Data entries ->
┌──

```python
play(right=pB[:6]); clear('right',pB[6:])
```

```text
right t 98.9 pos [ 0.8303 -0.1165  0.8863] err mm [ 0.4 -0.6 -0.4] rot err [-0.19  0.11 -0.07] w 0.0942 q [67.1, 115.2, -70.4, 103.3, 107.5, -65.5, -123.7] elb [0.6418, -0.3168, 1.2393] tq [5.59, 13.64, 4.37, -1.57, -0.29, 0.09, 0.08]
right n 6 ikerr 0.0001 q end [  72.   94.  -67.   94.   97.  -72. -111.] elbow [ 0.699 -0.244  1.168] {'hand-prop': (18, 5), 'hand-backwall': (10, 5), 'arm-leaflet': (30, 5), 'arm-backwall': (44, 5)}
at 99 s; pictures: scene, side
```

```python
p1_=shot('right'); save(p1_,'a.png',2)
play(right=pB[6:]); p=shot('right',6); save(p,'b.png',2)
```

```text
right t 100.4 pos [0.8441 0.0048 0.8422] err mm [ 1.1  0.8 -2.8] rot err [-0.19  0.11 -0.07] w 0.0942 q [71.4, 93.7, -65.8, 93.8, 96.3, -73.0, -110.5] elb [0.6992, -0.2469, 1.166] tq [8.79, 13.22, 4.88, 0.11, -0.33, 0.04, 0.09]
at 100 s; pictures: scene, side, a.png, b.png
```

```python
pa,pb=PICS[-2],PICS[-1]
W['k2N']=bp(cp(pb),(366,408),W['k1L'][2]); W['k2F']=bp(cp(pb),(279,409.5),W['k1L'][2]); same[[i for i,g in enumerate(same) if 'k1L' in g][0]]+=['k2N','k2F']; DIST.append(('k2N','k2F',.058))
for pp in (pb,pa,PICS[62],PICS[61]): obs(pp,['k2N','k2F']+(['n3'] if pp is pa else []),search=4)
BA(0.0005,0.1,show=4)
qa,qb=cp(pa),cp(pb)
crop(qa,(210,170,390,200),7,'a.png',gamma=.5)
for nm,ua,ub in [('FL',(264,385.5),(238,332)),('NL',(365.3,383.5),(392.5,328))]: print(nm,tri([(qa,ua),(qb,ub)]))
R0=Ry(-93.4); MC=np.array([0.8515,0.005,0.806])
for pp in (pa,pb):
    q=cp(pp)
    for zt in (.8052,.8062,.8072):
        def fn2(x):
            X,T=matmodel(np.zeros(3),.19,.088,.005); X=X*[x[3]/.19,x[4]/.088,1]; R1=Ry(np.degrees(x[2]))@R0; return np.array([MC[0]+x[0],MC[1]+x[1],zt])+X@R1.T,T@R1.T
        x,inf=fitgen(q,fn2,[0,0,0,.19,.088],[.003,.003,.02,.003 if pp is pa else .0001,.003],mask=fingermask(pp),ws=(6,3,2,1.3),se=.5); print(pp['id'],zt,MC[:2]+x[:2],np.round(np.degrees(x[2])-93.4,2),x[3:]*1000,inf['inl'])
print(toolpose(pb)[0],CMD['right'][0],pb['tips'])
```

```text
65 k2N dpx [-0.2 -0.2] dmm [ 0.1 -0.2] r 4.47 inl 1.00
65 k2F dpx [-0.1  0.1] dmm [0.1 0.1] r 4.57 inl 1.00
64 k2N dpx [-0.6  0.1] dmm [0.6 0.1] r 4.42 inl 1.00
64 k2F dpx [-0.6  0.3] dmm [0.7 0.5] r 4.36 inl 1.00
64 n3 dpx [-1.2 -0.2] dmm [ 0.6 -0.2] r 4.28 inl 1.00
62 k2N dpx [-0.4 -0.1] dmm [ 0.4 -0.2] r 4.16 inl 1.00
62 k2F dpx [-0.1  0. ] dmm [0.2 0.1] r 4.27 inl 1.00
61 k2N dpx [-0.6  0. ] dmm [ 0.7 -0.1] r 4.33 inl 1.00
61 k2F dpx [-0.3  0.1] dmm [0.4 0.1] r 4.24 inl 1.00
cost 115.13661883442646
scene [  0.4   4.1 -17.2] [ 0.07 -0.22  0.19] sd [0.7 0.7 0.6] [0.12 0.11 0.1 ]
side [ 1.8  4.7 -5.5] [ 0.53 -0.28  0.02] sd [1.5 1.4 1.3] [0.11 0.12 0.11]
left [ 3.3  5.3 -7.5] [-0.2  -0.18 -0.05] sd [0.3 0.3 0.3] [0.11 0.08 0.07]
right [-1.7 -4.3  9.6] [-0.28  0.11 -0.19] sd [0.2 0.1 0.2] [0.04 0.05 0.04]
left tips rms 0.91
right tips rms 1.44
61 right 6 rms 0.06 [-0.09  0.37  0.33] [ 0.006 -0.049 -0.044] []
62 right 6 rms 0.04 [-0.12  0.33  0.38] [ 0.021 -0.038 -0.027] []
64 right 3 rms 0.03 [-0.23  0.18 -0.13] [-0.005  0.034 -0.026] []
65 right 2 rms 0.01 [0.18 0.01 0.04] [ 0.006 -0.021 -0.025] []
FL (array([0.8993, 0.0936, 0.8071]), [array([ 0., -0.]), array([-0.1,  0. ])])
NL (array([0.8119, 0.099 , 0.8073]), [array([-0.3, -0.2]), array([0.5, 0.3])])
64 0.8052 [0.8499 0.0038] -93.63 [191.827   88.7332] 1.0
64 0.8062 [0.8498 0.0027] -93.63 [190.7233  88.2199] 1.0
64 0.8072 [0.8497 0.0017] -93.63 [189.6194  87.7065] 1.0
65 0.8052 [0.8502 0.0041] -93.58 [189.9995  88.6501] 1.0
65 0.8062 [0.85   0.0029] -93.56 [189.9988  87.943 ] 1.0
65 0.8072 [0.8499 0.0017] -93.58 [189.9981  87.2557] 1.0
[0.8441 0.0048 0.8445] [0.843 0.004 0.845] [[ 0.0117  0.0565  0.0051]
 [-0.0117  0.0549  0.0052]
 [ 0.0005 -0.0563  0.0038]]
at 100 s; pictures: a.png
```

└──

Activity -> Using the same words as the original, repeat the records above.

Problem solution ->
```python
play(right=pB[:6]); clear('right',pB[6:])
```

```text
right t 98.9 pos [ 0.8303 -0.1165  0.8863] err mm [ 0.4 -0.6 -0.4] rot err [-0.19  0.11 -0.07] w 0.0942 q [67.1, 115.2, -70.4, 103.3, 107.5, -65.5, -123.7] elb [0.6418, -0.3168, 1.2393] tq [5.59, 13.64, 4.37, -1.57, -0.29, 0.09, 0.08]
right n 6 ikerr 0.0001 q end [  72.   94.  -67.   94.   97.  -72. -111.] elbow [ 0.699 -0.244  1.168] {'hand-prop': (18, 5), 'hand-backwall': (10, 5), 'arm-leaflet': (30, 5), 'arm-backwall': (44, 5)}
at 99 s; pictures: scene, side
```

```python
p1_=shot('right'); save(p1_,'a.png',2)
play(right=pB[6:]); p=shot('right',6); save(p,'b.png',2)
```

```text
right t 100.4 pos [0.8441 0.0048 0.8422] err mm [ 1.1  0.8 -2.8] rot err [-0.19  0.11 -0.07] w 0.0942 q [71.4, 93.7, -65.8, 93.8, 96.3, -73.0, -110.5] elb [0.6992, -0.2469, 1.166] tq [8.79, 13.22, 4.88, 0.11, -0.33, 0.04, 0.09]
at 100 s; pictures: scene, side, a.png, b.png
```

```python
pa,pb=PICS[-2],PICS[-1]
W['k2N']=bp(cp(pb),(366,408),W['k1L'][2]); W['k2F']=bp(cp(pb),(279,409.5),W['k1L'][2]); same[[i for i,g in enumerate(same) if 'k1L' in g][0]]+=['k2N','k2F']; DIST.append(('k2N','k2F',.058))
for pp in (pb,pa,PICS[62],PICS[61]): obs(pp,['k2N','k2F']+(['n3'] if pp is pa else []),search=4)
BA(0.0005,0.1,show=4)
qa,qb=cp(pa),cp(pb)
crop(qa,(210,170,390,200),7,'a.png',gamma=.5)
for nm,ua,ub in [('FL',(264,385.5),(238,332)),('NL',(365.3,383.5),(392.5,328))]: print(nm,tri([(qa,ua),(qb,ub)]))
R0=Ry(-93.4); MC=np.array([0.8515,0.005,0.806])
for pp in (pa,pb):
    q=cp(pp)
    for zt in (.8052,.8062,.8072):
        def fn2(x):
            X,T=matmodel(np.zeros(3),.19,.088,.005); X=X*[x[3]/.19,x[4]/.088,1]; R1=Ry(np.degrees(x[2]))@R0; return np.array([MC[0]+x[0],MC[1]+x[1],zt])+X@R1.T,T@R1.T
        x,inf=fitgen(q,fn2,[0,0,0,.19,.088],[.003,.003,.02,.003 if pp is pa else .0001,.003],mask=fingermask(pp),ws=(6,3,2,1.3),se=.5); print(pp['id'],zt,MC[:2]+x[:2],np.round(np.degrees(x[2])-93.4,2),x[3:]*1000,inf['inl'])
print(toolpose(pb)[0],CMD['right'][0],pb['tips'])
```

```text
65 k2N dpx [-0.2 -0.2] dmm [ 0.1 -0.2] r 4.47 inl 1.00
65 k2F dpx [-0.1  0.1] dmm [0.1 0.1] r 4.57 inl 1.00
64 k2N dpx [-0.6  0.1] dmm [0.6 0.1] r 4.42 inl 1.00
64 k2F dpx [-0.6  0.3] dmm [0.7 0.5] r 4.36 inl 1.00
64 n3 dpx [-1.2 -0.2] dmm [ 0.6 -0.2] r 4.28 inl 1.00
62 k2N dpx [-0.4 -0.1] dmm [ 0.4 -0.2] r 4.16 inl 1.00
62 k2F dpx [-0.1  0. ] dmm [0.2 0.1] r 4.27 inl 1.00
61 k2N dpx [-0.6  0. ] dmm [ 0.7 -0.1] r 4.33 inl 1.00
61 k2F dpx [-0.3  0.1] dmm [0.4 0.1] r 4.24 inl 1.00
cost 115.13661883442646
scene [  0.4   4.1 -17.2] [ 0.07 -0.22  0.19] sd [0.7 0.7 0.6] [0.12 0.11 0.1 ]
side [ 1.8  4.7 -5.5] [ 0.53 -0.28  0.02] sd [1.5 1.4 1.3] [0.11 0.12 0.11]
left [ 3.3  5.3 -7.5] [-0.2  -0.18 -0.05] sd [0.3 0.3 0.3] [0.11 0.08 0.07]
right [-1.7 -4.3  9.6] [-0.28  0.11 -0.19] sd [0.2 0.1 0.2] [0.04 0.05 0.04]
left tips rms 0.91
right tips rms 1.44
61 right 6 rms 0.06 [-0.09  0.37  0.33] [ 0.006 -0.049 -0.044] []
62 right 6 rms 0.04 [-0.12  0.33  0.38] [ 0.021 -0.038 -0.027] []
64 right 3 rms 0.03 [-0.23  0.18 -0.13] [-0.005  0.034 -0.026] []
65 right 2 rms 0.01 [0.18 0.01 0.04] [ 0.006 -0.021 -0.025] []
FL (array([0.8993, 0.0936, 0.8071]), [array([ 0., -0.]), array([-0.1,  0. ])])
NL (array([0.8119, 0.099 , 0.8073]), [array([-0.3, -0.2]), array([0.5, 0.3])])
64 0.8052 [0.8499 0.0038] -93.63 [191.827   88.7332] 1.0
64 0.8062 [0.8498 0.0027] -93.63 [190.7233  88.2199] 1.0
64 0.8072 [0.8497 0.0017] -93.63 [189.6194  87.7065] 1.0
65 0.8052 [0.8502 0.0041] -93.58 [189.9995  88.6501] 1.0
65 0.8062 [0.85   0.0029] -93.56 [189.9988  87.943 ] 1.0
65 0.8072 [0.8499 0.0017] -93.58 [189.9981  87.2557] 1.0
[0.8441 0.0048 0.8445] [0.843 0.004 0.845] [[ 0.0117  0.0565  0.0051]
 [-0.0117  0.0549  0.0052]
 [ 0.0005 -0.0563  0.0038]]
at 100 s; pictures: a.png
```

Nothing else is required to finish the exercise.